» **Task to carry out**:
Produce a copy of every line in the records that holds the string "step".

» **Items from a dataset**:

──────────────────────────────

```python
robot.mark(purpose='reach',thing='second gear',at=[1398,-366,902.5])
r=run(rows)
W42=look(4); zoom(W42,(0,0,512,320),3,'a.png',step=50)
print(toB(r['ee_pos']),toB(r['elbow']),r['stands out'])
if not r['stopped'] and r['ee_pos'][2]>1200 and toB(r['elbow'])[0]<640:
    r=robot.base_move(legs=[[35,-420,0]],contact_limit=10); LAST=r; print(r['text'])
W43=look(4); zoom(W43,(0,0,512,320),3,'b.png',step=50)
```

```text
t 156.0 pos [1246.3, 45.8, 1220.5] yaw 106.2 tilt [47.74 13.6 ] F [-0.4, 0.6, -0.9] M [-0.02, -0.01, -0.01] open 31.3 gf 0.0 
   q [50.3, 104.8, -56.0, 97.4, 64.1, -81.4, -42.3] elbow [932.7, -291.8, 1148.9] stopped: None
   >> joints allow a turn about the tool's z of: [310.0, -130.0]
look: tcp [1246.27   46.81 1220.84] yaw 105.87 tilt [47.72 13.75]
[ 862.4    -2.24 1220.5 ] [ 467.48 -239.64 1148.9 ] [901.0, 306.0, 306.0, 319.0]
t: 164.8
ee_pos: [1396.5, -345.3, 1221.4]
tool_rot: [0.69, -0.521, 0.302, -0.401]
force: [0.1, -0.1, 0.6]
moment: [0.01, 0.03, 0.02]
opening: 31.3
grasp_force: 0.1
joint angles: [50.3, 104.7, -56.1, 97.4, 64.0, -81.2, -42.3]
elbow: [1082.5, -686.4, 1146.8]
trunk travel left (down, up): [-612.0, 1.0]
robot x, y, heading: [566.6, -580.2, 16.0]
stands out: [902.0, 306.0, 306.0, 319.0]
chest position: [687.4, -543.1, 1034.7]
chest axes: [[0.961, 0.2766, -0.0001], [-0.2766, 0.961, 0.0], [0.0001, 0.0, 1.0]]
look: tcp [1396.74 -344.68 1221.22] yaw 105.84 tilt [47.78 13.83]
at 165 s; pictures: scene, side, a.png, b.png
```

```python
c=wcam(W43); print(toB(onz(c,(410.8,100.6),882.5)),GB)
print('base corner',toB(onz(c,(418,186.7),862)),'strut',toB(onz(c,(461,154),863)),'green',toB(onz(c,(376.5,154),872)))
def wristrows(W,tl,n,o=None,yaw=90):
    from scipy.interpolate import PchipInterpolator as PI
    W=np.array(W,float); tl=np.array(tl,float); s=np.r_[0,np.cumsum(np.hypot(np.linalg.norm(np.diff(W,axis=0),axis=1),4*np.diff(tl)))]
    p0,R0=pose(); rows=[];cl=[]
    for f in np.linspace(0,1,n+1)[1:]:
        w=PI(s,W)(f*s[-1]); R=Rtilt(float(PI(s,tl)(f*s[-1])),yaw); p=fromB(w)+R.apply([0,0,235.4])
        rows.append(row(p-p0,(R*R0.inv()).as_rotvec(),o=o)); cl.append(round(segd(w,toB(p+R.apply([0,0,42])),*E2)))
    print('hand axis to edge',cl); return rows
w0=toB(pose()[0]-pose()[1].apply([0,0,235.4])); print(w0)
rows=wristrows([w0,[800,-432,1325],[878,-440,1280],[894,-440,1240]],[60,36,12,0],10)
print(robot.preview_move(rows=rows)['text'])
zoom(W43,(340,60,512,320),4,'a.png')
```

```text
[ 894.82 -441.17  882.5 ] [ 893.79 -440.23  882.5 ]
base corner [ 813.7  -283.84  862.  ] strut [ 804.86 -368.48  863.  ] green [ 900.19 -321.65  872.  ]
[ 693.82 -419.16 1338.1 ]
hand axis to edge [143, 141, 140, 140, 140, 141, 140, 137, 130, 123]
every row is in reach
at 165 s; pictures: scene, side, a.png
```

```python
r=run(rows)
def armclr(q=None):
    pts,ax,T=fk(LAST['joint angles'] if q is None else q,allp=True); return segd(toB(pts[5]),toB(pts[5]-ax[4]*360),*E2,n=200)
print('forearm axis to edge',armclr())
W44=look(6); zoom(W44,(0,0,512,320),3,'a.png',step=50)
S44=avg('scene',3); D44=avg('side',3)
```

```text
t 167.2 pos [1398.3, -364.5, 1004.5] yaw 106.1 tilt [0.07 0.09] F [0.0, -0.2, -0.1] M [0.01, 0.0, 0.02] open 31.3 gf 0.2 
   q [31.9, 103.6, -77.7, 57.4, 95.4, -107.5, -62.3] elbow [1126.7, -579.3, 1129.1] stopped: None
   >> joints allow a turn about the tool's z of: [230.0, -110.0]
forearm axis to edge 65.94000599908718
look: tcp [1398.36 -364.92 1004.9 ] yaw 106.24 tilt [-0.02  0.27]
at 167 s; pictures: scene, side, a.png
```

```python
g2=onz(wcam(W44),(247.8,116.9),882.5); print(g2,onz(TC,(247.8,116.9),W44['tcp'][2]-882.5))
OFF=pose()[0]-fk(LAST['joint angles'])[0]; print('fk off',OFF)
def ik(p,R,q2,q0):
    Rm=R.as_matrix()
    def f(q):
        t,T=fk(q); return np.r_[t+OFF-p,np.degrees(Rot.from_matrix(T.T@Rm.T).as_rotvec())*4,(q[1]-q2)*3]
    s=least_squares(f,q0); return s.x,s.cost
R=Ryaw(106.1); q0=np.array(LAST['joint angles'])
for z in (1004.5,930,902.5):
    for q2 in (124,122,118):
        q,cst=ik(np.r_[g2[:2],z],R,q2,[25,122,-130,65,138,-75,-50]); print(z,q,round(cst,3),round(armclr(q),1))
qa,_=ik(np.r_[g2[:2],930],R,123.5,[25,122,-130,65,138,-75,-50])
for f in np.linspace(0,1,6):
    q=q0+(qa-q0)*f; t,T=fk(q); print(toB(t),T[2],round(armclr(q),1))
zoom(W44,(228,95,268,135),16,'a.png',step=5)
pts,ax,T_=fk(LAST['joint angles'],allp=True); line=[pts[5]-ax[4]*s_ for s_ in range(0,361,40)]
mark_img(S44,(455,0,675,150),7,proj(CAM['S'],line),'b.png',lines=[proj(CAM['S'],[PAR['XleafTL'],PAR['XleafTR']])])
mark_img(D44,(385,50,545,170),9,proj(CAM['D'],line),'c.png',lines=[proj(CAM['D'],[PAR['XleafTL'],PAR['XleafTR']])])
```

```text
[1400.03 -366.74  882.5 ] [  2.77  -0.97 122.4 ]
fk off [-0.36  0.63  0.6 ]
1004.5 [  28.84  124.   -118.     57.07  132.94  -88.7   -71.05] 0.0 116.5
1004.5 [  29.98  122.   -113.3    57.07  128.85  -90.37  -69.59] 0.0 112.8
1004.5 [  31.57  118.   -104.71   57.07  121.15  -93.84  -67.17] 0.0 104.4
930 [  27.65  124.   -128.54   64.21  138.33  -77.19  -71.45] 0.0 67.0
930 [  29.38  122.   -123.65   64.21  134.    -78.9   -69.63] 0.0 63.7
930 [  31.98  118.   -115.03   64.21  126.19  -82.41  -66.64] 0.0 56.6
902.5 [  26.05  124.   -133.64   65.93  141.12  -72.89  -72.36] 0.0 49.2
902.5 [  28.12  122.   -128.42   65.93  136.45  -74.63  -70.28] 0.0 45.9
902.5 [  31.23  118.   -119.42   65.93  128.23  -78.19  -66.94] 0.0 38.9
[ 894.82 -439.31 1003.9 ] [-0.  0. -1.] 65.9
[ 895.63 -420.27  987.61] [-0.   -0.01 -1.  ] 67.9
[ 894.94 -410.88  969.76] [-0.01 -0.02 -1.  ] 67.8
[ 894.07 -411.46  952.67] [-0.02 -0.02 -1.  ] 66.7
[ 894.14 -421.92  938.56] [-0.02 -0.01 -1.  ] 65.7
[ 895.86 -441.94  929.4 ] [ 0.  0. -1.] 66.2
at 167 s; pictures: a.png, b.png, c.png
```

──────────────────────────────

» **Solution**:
W42=look(4); zoom(W42,(0,0,512,320),3,'a.png',step=50)
W43=look(4); zoom(W43,(0,0,512,320),3,'b.png',step=50)
W44=look(6); zoom(W44,(0,0,512,320),3,'a.png',step=50)
zoom(W44,(228,95,268,135),16,'a.png',step=5)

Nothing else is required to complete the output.